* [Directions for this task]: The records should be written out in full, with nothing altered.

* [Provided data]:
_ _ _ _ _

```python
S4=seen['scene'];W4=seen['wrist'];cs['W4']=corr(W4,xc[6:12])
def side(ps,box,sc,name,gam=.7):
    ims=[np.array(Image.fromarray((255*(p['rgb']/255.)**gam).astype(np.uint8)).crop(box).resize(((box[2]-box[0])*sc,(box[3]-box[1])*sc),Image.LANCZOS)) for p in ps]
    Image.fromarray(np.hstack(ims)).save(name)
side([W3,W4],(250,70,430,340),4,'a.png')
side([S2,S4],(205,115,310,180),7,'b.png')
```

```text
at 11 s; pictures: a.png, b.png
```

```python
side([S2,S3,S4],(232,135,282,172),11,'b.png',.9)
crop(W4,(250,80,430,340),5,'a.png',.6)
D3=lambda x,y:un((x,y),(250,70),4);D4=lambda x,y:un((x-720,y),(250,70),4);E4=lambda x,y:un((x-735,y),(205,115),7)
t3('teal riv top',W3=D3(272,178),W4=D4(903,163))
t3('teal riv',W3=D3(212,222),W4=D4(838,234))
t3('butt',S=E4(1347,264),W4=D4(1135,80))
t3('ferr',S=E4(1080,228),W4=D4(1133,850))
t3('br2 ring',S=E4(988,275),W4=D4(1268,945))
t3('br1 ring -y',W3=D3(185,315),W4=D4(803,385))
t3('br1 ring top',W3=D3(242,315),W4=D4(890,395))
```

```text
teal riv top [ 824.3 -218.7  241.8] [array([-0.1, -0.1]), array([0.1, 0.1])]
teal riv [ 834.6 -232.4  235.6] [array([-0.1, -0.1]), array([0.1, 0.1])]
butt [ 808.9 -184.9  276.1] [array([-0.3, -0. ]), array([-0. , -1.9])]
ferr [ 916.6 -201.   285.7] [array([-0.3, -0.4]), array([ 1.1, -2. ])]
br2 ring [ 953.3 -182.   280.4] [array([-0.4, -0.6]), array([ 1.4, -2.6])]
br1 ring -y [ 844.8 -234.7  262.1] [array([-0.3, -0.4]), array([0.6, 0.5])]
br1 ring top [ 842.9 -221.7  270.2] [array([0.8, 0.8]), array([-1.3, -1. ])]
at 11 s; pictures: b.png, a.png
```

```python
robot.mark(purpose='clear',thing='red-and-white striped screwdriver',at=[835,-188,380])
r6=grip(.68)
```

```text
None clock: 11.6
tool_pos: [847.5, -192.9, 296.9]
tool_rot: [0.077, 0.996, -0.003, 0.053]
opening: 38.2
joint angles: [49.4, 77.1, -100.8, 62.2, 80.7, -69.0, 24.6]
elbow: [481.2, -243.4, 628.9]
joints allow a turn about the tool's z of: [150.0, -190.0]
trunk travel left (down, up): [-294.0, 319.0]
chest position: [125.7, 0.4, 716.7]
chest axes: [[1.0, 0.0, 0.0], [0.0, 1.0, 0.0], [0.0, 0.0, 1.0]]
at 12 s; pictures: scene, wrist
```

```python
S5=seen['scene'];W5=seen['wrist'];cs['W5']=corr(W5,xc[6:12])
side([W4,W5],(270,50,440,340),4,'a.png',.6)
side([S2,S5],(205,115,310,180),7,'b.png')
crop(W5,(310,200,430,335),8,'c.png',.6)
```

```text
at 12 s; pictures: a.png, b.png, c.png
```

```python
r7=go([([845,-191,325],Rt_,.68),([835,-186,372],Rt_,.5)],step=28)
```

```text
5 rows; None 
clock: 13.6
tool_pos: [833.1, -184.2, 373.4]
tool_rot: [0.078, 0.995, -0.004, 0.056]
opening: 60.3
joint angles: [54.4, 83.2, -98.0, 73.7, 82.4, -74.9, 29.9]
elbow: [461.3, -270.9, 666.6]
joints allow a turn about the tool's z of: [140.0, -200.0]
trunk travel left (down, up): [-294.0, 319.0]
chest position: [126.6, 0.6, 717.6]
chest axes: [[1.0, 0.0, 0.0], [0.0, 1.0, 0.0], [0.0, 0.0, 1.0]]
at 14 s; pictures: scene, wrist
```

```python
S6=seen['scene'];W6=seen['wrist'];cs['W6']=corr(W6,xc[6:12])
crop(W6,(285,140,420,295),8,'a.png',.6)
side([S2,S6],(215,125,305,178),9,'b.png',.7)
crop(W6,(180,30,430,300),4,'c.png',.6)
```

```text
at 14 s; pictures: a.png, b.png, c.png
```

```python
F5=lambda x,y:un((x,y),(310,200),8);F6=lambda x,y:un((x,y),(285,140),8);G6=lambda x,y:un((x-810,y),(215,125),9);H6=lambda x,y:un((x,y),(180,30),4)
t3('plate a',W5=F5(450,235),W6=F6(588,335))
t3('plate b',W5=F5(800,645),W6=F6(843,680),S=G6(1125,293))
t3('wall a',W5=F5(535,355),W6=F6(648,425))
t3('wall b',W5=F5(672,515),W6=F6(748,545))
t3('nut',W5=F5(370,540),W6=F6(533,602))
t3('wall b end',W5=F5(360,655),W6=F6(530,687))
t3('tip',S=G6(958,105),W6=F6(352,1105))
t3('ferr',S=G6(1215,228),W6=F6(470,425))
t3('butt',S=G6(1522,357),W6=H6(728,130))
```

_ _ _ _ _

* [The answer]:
```python
S4=seen['scene'];W4=seen['wrist'];cs['W4']=corr(W4,xc[6:12])
def side(ps,box,sc,name,gam=.7):
    ims=[np.array(Image.fromarray((255*(p['rgb']/255.)**gam).astype(np.uint8)).crop(box).resize(((box[2]-box[0])*sc,(box[3]-box[1])*sc),Image.LANCZOS)) for p in ps]
    Image.fromarray(np.hstack(ims)).save(name)
side([W3,W4],(250,70,430,340),4,'a.png')
side([S2,S4],(205,115,310,180),7,'b.png')
```

```text
at 11 s; pictures: a.png, b.png
```

```python
side([S2,S3,S4],(232,135,282,172),11,'b.png',.9)
crop(W4,(250,80,430,340),5,'a.png',.6)
D3=lambda x,y:un((x,y),(250,70),4);D4=lambda x,y:un((x-720,y),(250,70),4);E4=lambda x,y:un((x-735,y),(205,115),7)
t3('teal riv top',W3=D3(272,178),W4=D4(903,163))
t3('teal riv',W3=D3(212,222),W4=D4(838,234))
t3('butt',S=E4(1347,264),W4=D4(1135,80))
t3('ferr',S=E4(1080,228),W4=D4(1133,850))
t3('br2 ring',S=E4(988,275),W4=D4(1268,945))
t3('br1 ring -y',W3=D3(185,315),W4=D4(803,385))
t3('br1 ring top',W3=D3(242,315),W4=D4(890,395))
```

```text
teal riv top [ 824.3 -218.7  241.8] [array([-0.1, -0.1]), array([0.1, 0.1])]
teal riv [ 834.6 -232.4  235.6] [array([-0.1, -0.1]), array([0.1, 0.1])]
butt [ 808.9 -184.9  276.1] [array([-0.3, -0. ]), array([-0. , -1.9])]
ferr [ 916.6 -201.   285.7] [array([-0.3, -0.4]), array([ 1.1, -2. ])]
br2 ring [ 953.3 -182.   280.4] [array([-0.4, -0.6]), array([ 1.4, -2.6])]
br1 ring -y [ 844.8 -234.7  262.1] [array([-0.3, -0.4]), array([0.6, 0.5])]
br1 ring top [ 842.9 -221.7  270.2] [array([0.8, 0.8]), array([-1.3, -1. ])]
at 11 s; pictures: b.png, a.png
```

```python
robot.mark(purpose='clear',thing='red-and-white striped screwdriver',at=[835,-188,380])
r6=grip(.68)
```

```text
None clock: 11.6
tool_pos: [847.5, -192.9, 296.9]
tool_rot: [0.077, 0.996, -0.003, 0.053]
opening: 38.2
joint angles: [49.4, 77.1, -100.8, 62.2, 80.7, -69.0, 24.6]
elbow: [481.2, -243.4, 628.9]
joints allow a turn about the tool's z of: [150.0, -190.0]
trunk travel left (down, up): [-294.0, 319.0]
chest position: [125.7, 0.4, 716.7]
chest axes: [[1.0, 0.0, 0.0], [0.0, 1.0, 0.0], [0.0, 0.0, 1.0]]
at 12 s; pictures: scene, wrist
```

```python
S5=seen['scene'];W5=seen['wrist'];cs['W5']=corr(W5,xc[6:12])
side([W4,W5],(270,50,440,340),4,'a.png',.6)
side([S2,S5],(205,115,310,180),7,'b.png')
crop(W5,(310,200,430,335),8,'c.png',.6)
```

```text
at 12 s; pictures: a.png, b.png, c.png
```

```python
r7=go([([845,-191,325],Rt_,.68),([835,-186,372],Rt_,.5)],step=28)
```

```text
5 rows; None 
clock: 13.6
tool_pos: [833.1, -184.2, 373.4]
tool_rot: [0.078, 0.995, -0.004, 0.056]
opening: 60.3
joint angles: [54.4, 83.2, -98.0, 73.7, 82.4, -74.9, 29.9]
elbow: [461.3, -270.9, 666.6]
joints allow a turn about the tool's z of: [140.0, -200.0]
trunk travel left (down, up): [-294.0, 319.0]
chest position: [126.6, 0.6, 717.6]
chest axes: [[1.0, 0.0, 0.0], [0.0, 1.0, 0.0], [0.0, 0.0, 1.0]]
at 14 s; pictures: scene, wrist
```

```python
S6=seen['scene'];W6=seen['wrist'];cs['W6']=corr(W6,xc[6:12])
crop(W6,(285,140,420,295),8,'a.png',.6)
side([S2,S6],(215,125,305,178),9,'b.png',.7)
crop(W6,(180,30,430,300),4,'c.png',.6)
```

```text
at 14 s; pictures: a.png, b.png, c.png
```

```python
F5=lambda x,y:un((x,y),(310,200),8);F6=lambda x,y:un((x,y),(285,140),8);G6=lambda x,y:un((x-810,y),(215,125),9);H6=lambda x,y:un((x,y),(180,30),4)
t3('plate a',W5=F5(450,235),W6=F6(588,335))
t3('plate b',W5=F5(800,645),W6=F6(843,680),S=G6(1125,293))
t3('wall a',W5=F5(535,355),W6=F6(648,425))
t3('wall b',W5=F5(672,515),W6=F6(748,545))
t3('nut',W5=F5(370,540),W6=F6(533,602))
t3('wall b end',W5=F5(360,655),W6=F6(530,687))
t3('tip',S=G6(958,105),W6=F6(352,1105))
t3('ferr',S=G6(1215,228),W6=F6(470,425))
t3('butt',S=G6(1522,357),W6=H6(728,130))
```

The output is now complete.